I sewed the pouches together with an whip stitch over the edges. The first one I just did by eye, but the second one I got clever and used my stitching punches for (even though the leather was thin enough to just use the glovers needle.) This made the end result neater and quicker.

I applied the pouch cover with a very tight over cast stitch through both the linen and the fur into the leather. then I basically drenched the whole seam in fray check. (Hey, I know how crash and bang are, bless their hearts.)  Once the fray check had dried I slightly dampened the pouch side of the seam with a spray bottle, and then used a second piece of scrap leather as a pad, and hammered the seam into place. This was a technique I hadn't used before, from my leather sewing book, and it really improved both the look and function of the flap.

Then I dampened the leather with a spray bottle and wet blocked them onto my ironing board, pinning the seams down and pressing them open with my fingers from the inside so the bags had a nice square shape at the bottom. This is also a new step for me, and it made an immense difference in the final product.

The original pouches I had seen (I don't remember where or I'd credit them for the idea) had either wooden or antler toggle style buttons with a little loop of cord. I rally liked this idea, so I looked for antler toggle buttons. They're really expensive. Instead I bought a whole bag of antler tips for a fraction of the cost, Husbeast sanded the rough edges where they'd been sawed, and drilled holes in them.He did this outside and I wore a dust mask because the dust isn't good for you. With a couple thread loops, the project was a wrap!

The kids all received queens tokens at a recent event, of which they are understandably proud. Bang opted to have his mounted on the flap of his purse, while Crash requested his be made into a necklace that he could wear.

At a large event there is always the possibility that your child could be somehow lost or injured, and it's really good for them to have non visible but easily accessible ID on them just in case. Last year I saw someone with a very clever idea: her daughter had a belt favor embroidered with a lovely little squirrel, and on the back, safe from prying eyes, her full name, and all the pertinent emergency information I thought this was really clever. The little girl was so proud of her favor, and it kept the information secure and with her. I took that idea, and made each of my children a favor with the arms of the group we camp with on it, and an animal. Ladybug with her love of all things shiny got a magpie, Crash, for obvious reasons, a Bear, and Bang picked a hedgehog in a narrow contest against a badger: which is oddly appropriate. I did each of the favors in a slightly different style on different materials: Ladybugs is cotton  on linen canvas, done in petit point. Crash's is wool on wool and linen in split and chain stitch. Stephen's is cotton on linen and silk, in split and chain, and Kittens is wool on linen in split and stem stitch. Everyone picked their backing materials from my scrap stash. Kittens is the only one that is different: hers is armed with a pair of safety pins sewn very firmly in place, and can be pinned direct to the back of her gown where she can't reach it.

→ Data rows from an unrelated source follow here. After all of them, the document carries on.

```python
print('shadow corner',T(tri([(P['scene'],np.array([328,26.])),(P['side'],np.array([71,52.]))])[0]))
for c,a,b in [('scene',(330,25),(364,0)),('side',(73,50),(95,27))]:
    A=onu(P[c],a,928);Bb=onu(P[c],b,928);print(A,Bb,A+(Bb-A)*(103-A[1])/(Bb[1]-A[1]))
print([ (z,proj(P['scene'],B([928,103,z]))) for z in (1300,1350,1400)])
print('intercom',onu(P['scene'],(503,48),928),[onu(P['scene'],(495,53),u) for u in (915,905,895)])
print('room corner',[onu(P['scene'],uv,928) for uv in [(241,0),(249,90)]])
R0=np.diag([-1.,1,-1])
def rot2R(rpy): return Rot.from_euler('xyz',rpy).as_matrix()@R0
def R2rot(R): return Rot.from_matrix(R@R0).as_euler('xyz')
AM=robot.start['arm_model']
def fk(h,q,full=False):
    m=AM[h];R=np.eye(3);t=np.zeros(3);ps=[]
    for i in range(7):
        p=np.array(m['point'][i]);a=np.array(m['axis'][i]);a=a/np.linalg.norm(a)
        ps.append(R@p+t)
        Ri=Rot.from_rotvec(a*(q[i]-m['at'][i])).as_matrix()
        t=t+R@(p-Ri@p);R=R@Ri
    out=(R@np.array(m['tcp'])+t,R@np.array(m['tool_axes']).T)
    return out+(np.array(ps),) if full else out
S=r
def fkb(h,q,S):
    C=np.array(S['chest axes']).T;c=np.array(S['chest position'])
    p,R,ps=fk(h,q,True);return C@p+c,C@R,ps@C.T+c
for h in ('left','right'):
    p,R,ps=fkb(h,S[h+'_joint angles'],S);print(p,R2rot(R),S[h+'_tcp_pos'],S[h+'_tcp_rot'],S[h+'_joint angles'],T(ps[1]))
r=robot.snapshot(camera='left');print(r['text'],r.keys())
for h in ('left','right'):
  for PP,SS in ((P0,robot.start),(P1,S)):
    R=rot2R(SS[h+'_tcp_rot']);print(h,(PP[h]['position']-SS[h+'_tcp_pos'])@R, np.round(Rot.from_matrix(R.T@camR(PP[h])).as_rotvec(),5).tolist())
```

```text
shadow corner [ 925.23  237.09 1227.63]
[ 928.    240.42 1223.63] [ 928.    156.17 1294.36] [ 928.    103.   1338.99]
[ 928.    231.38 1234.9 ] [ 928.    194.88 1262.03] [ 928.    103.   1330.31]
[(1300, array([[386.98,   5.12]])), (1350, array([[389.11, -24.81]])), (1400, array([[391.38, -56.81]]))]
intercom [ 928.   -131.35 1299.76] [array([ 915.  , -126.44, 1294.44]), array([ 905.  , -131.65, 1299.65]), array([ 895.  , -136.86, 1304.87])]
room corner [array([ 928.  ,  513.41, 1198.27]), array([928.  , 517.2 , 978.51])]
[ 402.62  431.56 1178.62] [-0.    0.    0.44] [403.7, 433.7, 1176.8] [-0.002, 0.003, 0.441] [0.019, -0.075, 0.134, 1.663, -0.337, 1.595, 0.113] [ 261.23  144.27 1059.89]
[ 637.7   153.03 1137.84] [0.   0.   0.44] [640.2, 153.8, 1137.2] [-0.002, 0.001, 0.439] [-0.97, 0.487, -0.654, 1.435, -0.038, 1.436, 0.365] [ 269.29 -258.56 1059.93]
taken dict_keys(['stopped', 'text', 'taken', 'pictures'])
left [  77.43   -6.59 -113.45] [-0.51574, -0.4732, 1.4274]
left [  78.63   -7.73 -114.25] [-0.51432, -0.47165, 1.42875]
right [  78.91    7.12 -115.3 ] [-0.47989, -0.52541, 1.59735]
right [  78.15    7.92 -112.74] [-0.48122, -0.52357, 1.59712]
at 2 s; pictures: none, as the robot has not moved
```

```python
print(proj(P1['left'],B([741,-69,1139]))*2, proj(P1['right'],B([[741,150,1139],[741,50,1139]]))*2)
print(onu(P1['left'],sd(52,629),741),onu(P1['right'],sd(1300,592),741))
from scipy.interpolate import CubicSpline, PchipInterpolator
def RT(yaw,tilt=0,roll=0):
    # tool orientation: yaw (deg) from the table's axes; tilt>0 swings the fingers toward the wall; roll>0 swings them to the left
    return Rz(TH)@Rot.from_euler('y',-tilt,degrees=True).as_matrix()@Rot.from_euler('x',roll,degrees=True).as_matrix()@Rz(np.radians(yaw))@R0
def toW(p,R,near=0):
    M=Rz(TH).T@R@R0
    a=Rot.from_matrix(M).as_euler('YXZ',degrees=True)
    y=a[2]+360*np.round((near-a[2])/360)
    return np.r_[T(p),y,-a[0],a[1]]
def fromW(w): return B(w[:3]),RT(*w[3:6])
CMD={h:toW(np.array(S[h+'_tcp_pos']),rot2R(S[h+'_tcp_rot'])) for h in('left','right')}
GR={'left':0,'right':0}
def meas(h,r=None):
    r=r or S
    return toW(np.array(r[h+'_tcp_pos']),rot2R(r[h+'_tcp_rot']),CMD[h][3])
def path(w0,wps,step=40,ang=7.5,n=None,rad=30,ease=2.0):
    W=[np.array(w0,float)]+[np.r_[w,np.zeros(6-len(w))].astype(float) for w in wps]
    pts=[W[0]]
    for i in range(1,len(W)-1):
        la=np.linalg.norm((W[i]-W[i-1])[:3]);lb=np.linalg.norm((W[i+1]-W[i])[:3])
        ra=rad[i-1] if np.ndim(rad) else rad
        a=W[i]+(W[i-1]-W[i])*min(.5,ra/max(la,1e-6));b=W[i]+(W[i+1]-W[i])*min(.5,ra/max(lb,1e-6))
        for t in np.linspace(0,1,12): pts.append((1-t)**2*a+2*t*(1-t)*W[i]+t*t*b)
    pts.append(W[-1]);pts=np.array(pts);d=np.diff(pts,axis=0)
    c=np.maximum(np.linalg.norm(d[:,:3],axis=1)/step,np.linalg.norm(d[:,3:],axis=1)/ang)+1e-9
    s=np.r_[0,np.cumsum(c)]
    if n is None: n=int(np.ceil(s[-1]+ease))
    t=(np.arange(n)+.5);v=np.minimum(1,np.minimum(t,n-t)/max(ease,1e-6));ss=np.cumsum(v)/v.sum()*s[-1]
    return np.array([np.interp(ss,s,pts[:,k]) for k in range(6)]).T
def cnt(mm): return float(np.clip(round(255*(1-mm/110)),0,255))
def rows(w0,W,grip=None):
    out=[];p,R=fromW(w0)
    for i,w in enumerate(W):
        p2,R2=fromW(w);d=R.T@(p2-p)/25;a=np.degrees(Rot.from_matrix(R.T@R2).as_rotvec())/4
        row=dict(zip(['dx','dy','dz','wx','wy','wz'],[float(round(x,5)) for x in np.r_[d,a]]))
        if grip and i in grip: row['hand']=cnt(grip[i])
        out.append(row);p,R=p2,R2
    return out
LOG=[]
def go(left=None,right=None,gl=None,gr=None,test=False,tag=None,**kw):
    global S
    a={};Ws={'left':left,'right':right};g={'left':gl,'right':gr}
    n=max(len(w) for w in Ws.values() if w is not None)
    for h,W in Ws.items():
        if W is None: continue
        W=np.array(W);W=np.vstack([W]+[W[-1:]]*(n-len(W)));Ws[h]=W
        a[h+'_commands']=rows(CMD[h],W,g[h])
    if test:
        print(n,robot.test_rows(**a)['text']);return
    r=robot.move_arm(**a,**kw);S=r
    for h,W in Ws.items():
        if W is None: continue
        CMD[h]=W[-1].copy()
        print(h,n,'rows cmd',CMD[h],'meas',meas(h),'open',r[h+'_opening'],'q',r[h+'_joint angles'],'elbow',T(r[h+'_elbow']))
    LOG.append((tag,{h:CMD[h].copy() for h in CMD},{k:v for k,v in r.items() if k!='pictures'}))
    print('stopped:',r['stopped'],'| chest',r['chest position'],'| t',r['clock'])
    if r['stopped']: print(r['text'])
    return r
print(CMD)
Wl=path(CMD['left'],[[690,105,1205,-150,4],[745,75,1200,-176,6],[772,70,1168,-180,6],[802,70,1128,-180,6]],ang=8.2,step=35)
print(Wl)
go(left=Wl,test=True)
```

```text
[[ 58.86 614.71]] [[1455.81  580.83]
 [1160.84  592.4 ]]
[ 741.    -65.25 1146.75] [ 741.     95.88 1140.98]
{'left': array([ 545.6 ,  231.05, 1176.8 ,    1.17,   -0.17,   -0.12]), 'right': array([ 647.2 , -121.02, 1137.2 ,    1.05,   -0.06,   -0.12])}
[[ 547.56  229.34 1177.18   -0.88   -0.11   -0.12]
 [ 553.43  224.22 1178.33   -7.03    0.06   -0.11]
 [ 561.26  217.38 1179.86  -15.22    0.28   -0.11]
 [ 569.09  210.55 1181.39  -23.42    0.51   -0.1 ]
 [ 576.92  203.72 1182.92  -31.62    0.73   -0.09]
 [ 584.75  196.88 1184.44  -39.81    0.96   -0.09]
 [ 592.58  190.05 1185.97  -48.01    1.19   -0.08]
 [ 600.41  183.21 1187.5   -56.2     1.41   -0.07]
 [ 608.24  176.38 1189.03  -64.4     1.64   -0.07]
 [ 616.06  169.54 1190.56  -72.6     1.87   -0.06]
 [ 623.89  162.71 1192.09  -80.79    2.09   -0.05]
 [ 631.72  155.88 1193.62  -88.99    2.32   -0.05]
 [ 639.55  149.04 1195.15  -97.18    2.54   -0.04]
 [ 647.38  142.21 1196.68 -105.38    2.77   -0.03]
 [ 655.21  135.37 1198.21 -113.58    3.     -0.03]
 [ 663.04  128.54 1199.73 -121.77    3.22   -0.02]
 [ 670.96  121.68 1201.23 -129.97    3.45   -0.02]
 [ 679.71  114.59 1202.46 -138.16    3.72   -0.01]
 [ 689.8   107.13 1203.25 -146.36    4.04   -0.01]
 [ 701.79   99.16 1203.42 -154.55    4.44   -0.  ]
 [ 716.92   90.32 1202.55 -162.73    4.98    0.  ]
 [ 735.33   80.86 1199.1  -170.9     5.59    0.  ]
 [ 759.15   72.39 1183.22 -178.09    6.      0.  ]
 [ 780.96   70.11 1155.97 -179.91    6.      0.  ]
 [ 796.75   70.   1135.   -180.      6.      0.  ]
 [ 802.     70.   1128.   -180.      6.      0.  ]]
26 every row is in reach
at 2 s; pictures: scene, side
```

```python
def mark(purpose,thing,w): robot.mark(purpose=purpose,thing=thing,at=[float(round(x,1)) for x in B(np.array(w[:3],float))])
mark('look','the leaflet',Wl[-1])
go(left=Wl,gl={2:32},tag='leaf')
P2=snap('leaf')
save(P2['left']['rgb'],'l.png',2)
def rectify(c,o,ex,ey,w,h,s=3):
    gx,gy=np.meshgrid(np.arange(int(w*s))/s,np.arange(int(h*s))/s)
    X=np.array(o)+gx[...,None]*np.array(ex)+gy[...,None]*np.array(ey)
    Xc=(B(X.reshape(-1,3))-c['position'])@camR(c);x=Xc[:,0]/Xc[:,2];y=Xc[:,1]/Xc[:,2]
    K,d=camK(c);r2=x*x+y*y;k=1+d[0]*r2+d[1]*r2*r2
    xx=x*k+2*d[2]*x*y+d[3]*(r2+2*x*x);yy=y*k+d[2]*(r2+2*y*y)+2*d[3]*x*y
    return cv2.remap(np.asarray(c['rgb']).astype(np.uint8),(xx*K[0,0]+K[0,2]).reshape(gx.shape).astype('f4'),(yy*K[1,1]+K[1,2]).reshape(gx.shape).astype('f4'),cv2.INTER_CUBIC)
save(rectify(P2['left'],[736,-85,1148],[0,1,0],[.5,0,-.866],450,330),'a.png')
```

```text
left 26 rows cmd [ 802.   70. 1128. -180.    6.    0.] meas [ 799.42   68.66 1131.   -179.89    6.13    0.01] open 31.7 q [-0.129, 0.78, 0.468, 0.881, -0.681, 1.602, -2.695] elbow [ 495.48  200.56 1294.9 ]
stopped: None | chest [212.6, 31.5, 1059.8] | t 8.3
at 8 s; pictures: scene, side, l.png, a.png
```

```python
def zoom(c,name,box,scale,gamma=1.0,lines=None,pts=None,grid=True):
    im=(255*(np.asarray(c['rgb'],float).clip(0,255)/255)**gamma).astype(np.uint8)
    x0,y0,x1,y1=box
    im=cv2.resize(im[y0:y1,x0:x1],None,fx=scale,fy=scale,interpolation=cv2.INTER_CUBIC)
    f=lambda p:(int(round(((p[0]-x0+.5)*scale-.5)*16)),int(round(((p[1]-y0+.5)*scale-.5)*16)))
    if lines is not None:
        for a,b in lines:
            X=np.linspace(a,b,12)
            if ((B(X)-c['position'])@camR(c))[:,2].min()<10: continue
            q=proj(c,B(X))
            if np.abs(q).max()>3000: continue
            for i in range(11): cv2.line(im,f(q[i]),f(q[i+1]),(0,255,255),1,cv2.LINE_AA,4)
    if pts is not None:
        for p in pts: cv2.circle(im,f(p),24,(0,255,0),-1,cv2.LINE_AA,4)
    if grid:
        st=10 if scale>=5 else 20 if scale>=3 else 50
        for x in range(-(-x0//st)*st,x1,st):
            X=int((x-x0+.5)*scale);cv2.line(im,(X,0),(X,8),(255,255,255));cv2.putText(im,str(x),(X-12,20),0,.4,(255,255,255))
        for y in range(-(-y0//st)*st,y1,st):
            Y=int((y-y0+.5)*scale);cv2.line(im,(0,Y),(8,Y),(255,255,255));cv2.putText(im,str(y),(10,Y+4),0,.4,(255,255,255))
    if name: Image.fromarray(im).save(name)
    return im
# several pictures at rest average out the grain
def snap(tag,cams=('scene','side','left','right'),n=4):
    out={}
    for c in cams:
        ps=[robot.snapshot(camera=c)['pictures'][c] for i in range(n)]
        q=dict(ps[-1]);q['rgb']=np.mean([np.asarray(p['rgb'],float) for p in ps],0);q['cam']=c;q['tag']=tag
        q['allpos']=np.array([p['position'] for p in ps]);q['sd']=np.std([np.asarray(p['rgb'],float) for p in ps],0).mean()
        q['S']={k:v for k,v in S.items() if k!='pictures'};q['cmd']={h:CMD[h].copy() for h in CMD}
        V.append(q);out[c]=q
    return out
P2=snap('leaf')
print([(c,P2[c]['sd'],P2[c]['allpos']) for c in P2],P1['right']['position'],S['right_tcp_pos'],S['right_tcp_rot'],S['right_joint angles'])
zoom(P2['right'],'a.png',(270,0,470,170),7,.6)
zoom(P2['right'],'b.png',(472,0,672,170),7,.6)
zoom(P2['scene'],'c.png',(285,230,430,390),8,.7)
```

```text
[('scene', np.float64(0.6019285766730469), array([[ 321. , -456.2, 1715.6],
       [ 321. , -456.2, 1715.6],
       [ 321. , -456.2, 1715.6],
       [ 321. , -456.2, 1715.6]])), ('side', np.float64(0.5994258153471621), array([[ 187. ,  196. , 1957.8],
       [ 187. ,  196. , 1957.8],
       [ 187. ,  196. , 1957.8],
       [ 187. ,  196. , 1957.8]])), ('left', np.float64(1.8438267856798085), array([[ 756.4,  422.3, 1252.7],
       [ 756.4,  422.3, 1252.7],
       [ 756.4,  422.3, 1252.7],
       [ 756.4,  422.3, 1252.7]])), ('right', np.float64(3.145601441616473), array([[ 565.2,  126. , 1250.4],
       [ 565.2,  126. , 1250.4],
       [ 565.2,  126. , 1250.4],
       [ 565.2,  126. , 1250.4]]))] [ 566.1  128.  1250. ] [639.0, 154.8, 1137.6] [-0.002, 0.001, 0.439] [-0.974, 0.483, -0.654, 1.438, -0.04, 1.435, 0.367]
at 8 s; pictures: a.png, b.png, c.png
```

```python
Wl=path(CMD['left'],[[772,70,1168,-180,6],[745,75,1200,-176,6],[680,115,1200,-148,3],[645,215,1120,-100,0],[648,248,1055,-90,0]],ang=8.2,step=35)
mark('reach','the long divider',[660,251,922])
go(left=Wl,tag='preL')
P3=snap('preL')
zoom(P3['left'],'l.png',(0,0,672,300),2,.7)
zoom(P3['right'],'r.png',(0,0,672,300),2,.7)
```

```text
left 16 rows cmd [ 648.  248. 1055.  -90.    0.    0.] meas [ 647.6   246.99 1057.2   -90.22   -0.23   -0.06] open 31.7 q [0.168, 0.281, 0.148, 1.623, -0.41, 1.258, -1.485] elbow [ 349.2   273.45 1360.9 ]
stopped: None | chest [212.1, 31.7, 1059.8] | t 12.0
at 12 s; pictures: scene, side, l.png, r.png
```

On the back of each favor is a standard military dog tag with the child's name, our name, and all the pertinent contact and allergy information. We've also had a few discussions with the horde reinforcing the obvious safety concerns, but also teaching them that in case they SHOULD somehow get lost or separated (it's never happened yet, but better safe than sorry) they should find the nearest person wearing a coronet or driving a golf cart and present them (politely) with their kid tag.

I'm still working on a pouch for Ladybug, my 14th century princess, in the style of a aumoniere, and her belt hasn't come yet, but hopefully I'll have those sorted for her by our second summer event.